CarrierSeq™
Для скрининга носительства генетических заболеваний с помощью полупроводникового секвенирования
Предназначен для расширенного скрининга на широкий спектр наследственных заболеваний. Исследование выполняется без учета расовых или этнических особенностей. Позволяет стандартизировать и расширить применяемые в лабораториях решения для выявления носителей наследственных заболеваний.
Целью скрининга носителей является выявление пар, находящихся в группе риска передачи серьезных генетических заболеваний, таких как тяжелые моногенные нарушения с аутосомно-рецессивным (например, кистозный фиброз) или рецессивным, связанным с Х-хромосомой (например, мышечная дистрофия Дюшенна), типами наследования.
Тщательно разработанный продукт для точного выявления носителей
В основе набора лежит использование технологии таргетной (целевой) амплификации участков генома человека и последующего создания таргетной ДНК-библиотеки (технология AmpliSeq). Для этого используется панель праймеров Ion AmpliSeq CarrierSeq ECS Panel.
Панель Ion AmpliSeq CarrierSeq ECS Panel
- Обеспечивает исчерпывающий охват распространенных и редких вариантов, помогая достичь более высокого уровня выявления нарушений.
- Нацелена на более чем 14 000 ампликонов, которые покрывают все кодирующие области 420 целевых генов, включая границы интронов/экзонов, для генотипирования от 28 000 SNV и инделов из архива ClinVar.
- Обеспечивает надежное нацеливание для анализа CNV для максимального обнаружения статуса нoсителей.

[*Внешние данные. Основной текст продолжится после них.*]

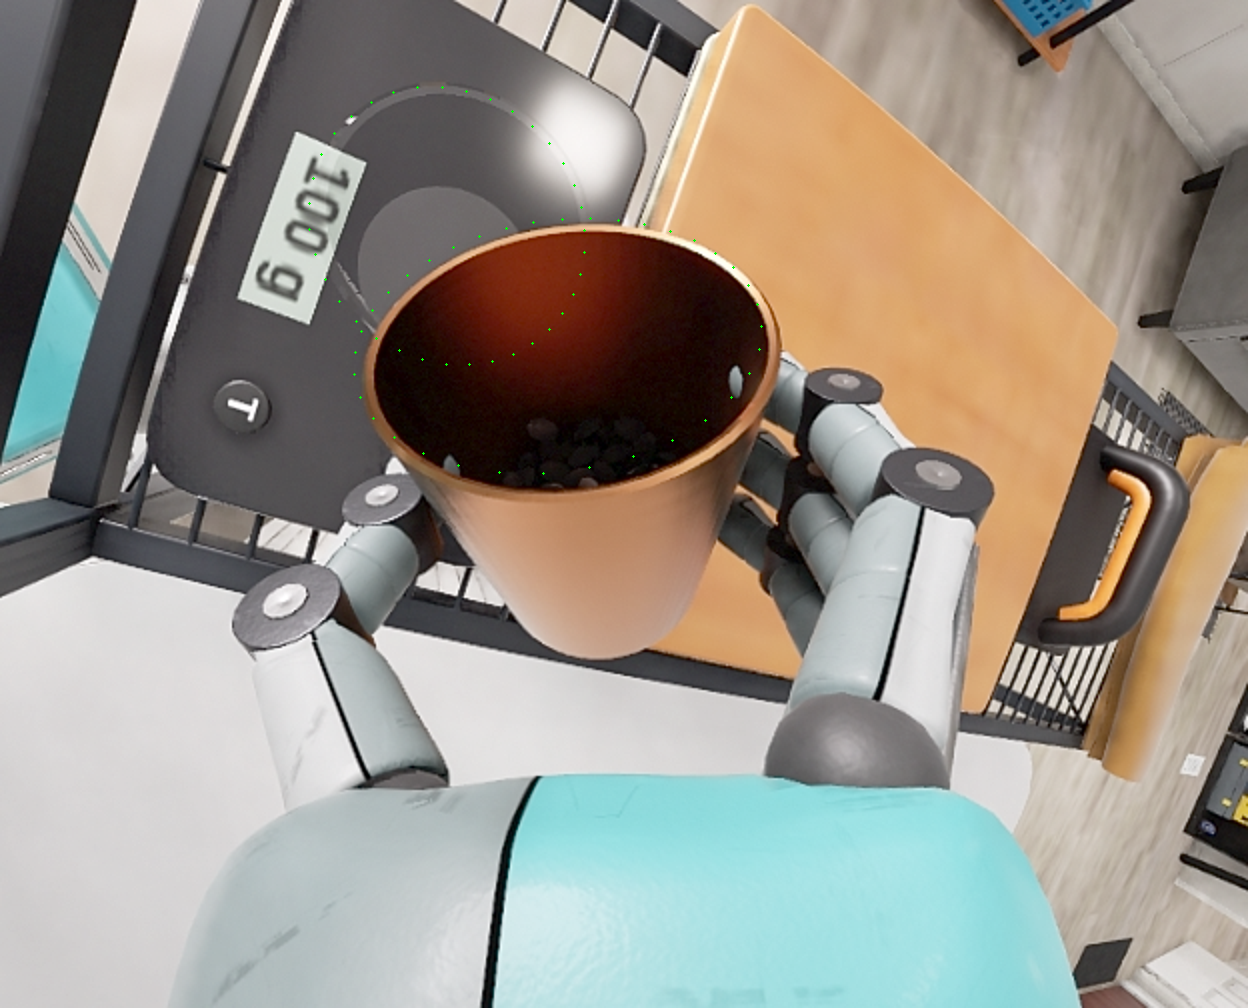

Наличие некоторых генетических вариантов, связанных с наиболее серьезными заболеваниями, сложно установить только при помощи методов секвенирования нового поколения (NGS), поэтому часто требуются автономные дополнительные анализы. Панель Ion AmpliSeq CarrierSeq объединяет эти автономные анализы в единый, включая такие гены, как:
- SMN1 для спинальной мышечной атрофии,
- GBA для болезни Гоше,
- CYP21A2 для врожденной гиперплазии надпочечников с дефицитом 21-гидроксилазы,
- HBA1 и HBA2 для альфа-талассемии.
Анализ технически сложных генов
В CarrierSeq используется комбинация чтения последовательности и анализ количества копий на основе глубины, однонуклеотидное генотипирование и специализированные алгоритмы определения вариантов в трех классах «особых» генов.

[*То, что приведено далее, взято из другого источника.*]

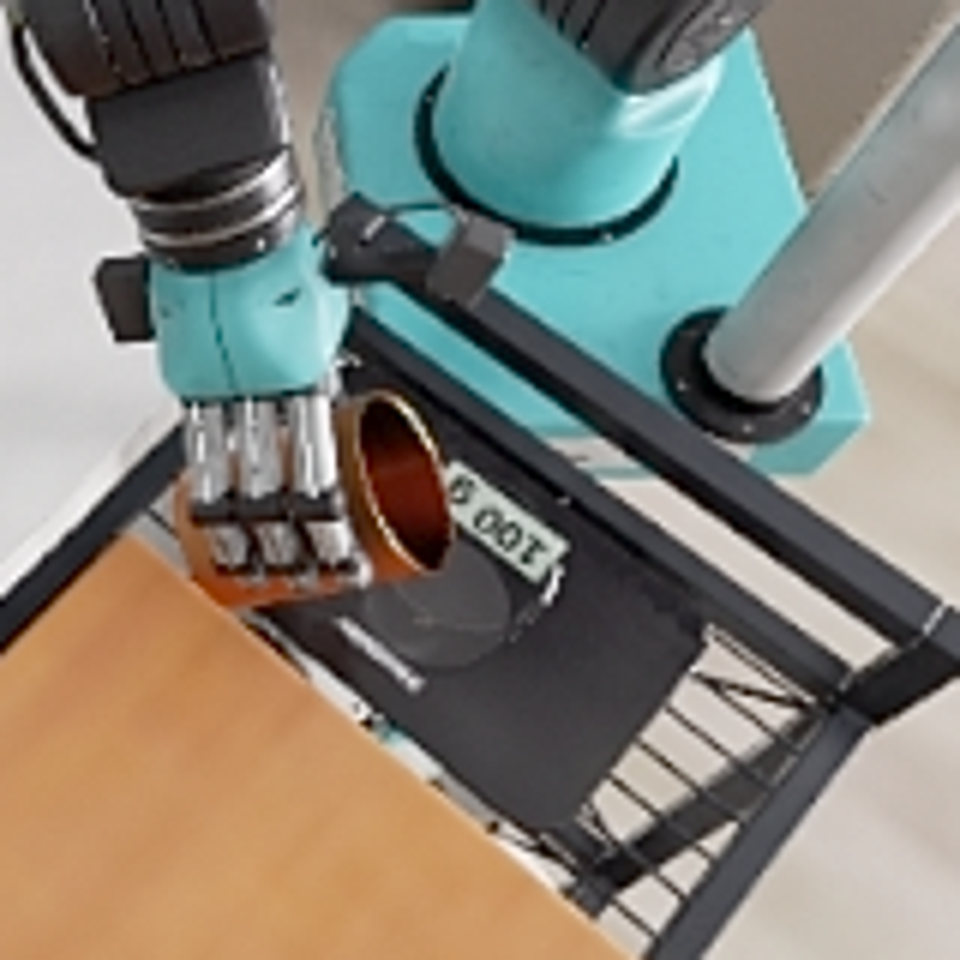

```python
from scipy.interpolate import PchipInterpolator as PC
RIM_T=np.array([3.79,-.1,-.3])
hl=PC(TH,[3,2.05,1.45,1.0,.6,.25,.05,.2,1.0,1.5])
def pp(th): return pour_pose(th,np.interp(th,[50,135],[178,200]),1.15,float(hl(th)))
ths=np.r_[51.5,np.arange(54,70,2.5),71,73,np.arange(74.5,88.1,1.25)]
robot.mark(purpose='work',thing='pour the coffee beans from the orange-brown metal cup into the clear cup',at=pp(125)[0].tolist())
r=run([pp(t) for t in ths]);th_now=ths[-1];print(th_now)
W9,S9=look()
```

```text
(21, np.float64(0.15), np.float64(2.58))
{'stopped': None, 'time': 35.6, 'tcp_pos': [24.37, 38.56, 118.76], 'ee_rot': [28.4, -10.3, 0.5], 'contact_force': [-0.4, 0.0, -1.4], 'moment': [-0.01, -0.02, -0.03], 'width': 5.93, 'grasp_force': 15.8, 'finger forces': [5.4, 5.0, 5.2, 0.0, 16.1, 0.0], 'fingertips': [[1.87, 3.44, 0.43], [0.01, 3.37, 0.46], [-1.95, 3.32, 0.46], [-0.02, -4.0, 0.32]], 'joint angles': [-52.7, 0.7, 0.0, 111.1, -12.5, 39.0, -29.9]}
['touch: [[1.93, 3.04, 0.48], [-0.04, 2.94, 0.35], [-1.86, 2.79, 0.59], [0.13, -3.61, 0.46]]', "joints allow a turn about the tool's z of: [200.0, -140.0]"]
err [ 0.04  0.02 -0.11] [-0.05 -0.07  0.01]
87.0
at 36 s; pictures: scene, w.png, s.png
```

SMN1 (Спинальная мышечная атрофия)
Целевое количество копий и анализ генотипирования SNV используются для определения количества копий экзона 7 с помощью специального анализа количества копий (CN) для SMN1 и SMN2.
HBA1 и HBA2 (Альфа-талассемия)
Небольшие гены, отличающиеся только в экзоне 3. Специальный алгоритмический анализ определяет количество копий в этой гомологичной области.
Гены с высокой степенью гомологии GBA и CYP21A2 (21-OH CAH)
Анализ в первую очередь рассматривает количество копий гена и возможные события конверсии гена как механизмы мутации.
Состав набора
Набор содержит все необходимые компоненты для создания ДНК-библиотеки, подготовки темплейта для секвенирования с помощью автоматизированной станции и последующего секвенирования. Предлагаются версии набора с 530 или 540 чипом, позволяющие за один запуск исследовать от 6 до 32 образцов (по два чипа за один запуск).
+ чип 530
+ чип 540
Анализ данных
Локальные и облачные программные инструменты позволяют максимально ускорить и упростить анализ полученных данных секвенирования. Доступ к программам осуществляется по локальной сети с рабочих мест в соответствии с предоставленными правами.
Полноценный набор инструментов для быстрого перевода найденных вариантов в аннотированный отчет.
Облачная или локальная версия
Два поддерживаемых варианта выявления генетических вариантов:
- целевое выявление по горячим точкам (включает возможность настройки параметров),
- поиск неизвестных вариантов.
Анализ двугенных вариантов (одновременные мутации в двух генах, способствующие развитию заболевания), таких как GJB2 и GJB6; HBA1 и HBA2.